Hello!
I am in a long distance relationship and we both live in the US, but about 12 hours apart. I recently visited my boyfriend for the first time and stayed with him for a month. I had to return home almost a week ago.
I knew this would be hard, but I didn’t expect it to be just this difficult. He’s my home and I can barely stand to be away from him. I feel so safe and loved with his presence. Being back home doesn't feel right, I feel like I’m meant to be with him forever.
This constant anxiety makes me ill. I cry so much. I have no appetite. No distractions help for long. I do find that it helps to have good, long conversations with friends, but it’s impossible for everyone to always be available. I feel great when my boyfriend and I call each other at night, but these feelings return the next day.
The smallest things remind me of him. I saw a certain food we ate together and burst into tears. I look at out pictures and I can’t help but breakdown.

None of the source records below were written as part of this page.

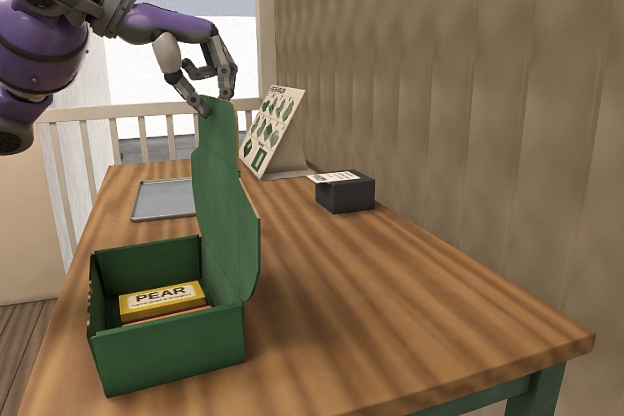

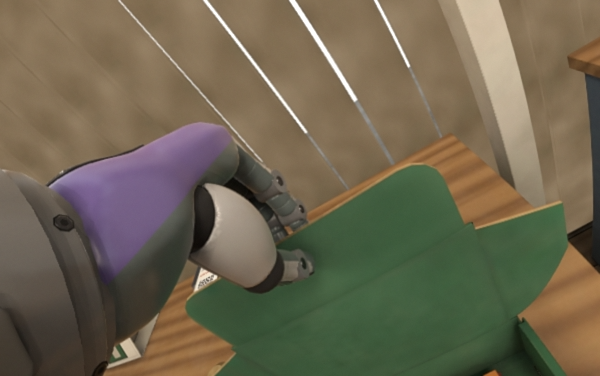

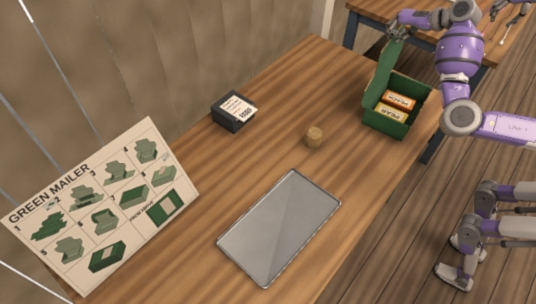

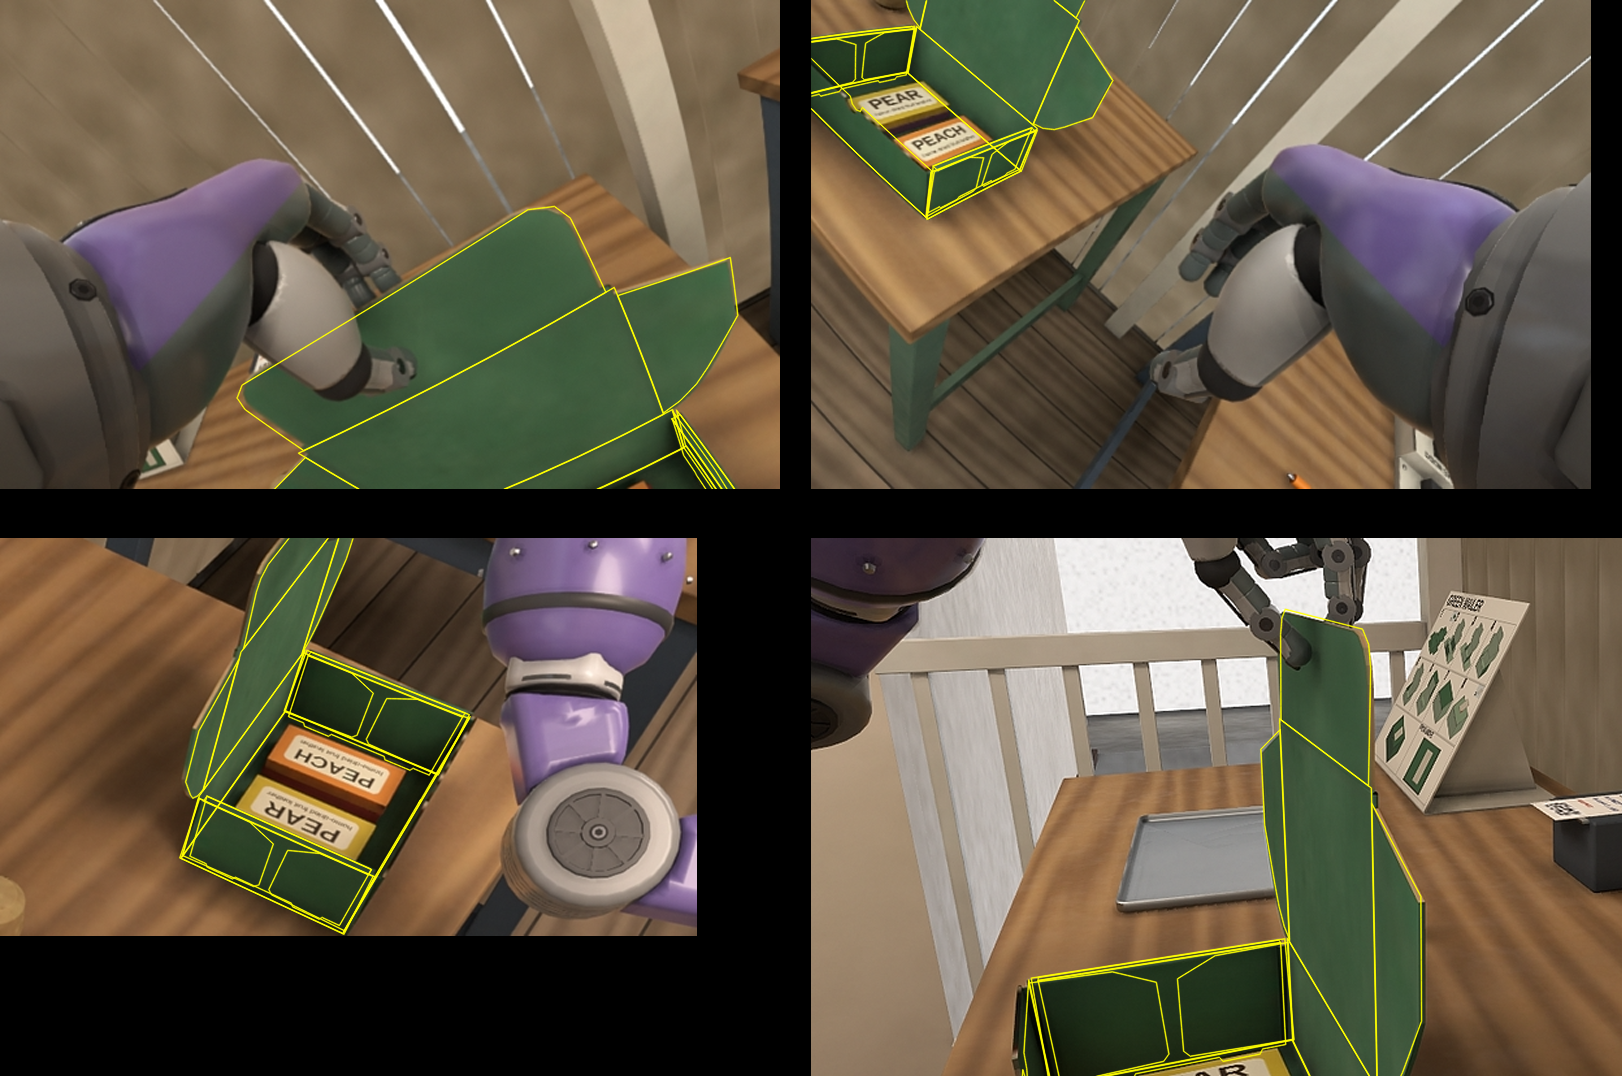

I know this can put immense pressure on him and I feel awful for it. I’m terrified I’ll scare him off. I can’t imagine a life without him, I can’t even remember what life was like before I met him. I just don’t know what to do with myself.
I know I’ll see him again, we have already loosely planned my next visit and it’s only a few months away. But I cannot help but think of when I will have to leave him again and I’ll feel like this all over again. Those few months seem like they will take forever and then our time together will fly by. We’ve discussed getting an apartment together but both have to save up a lot. I’m trying to remind myself that it won’t be long distance forever.
If anyone has any tips or their own stories to share regarding separation anxiety, please do so!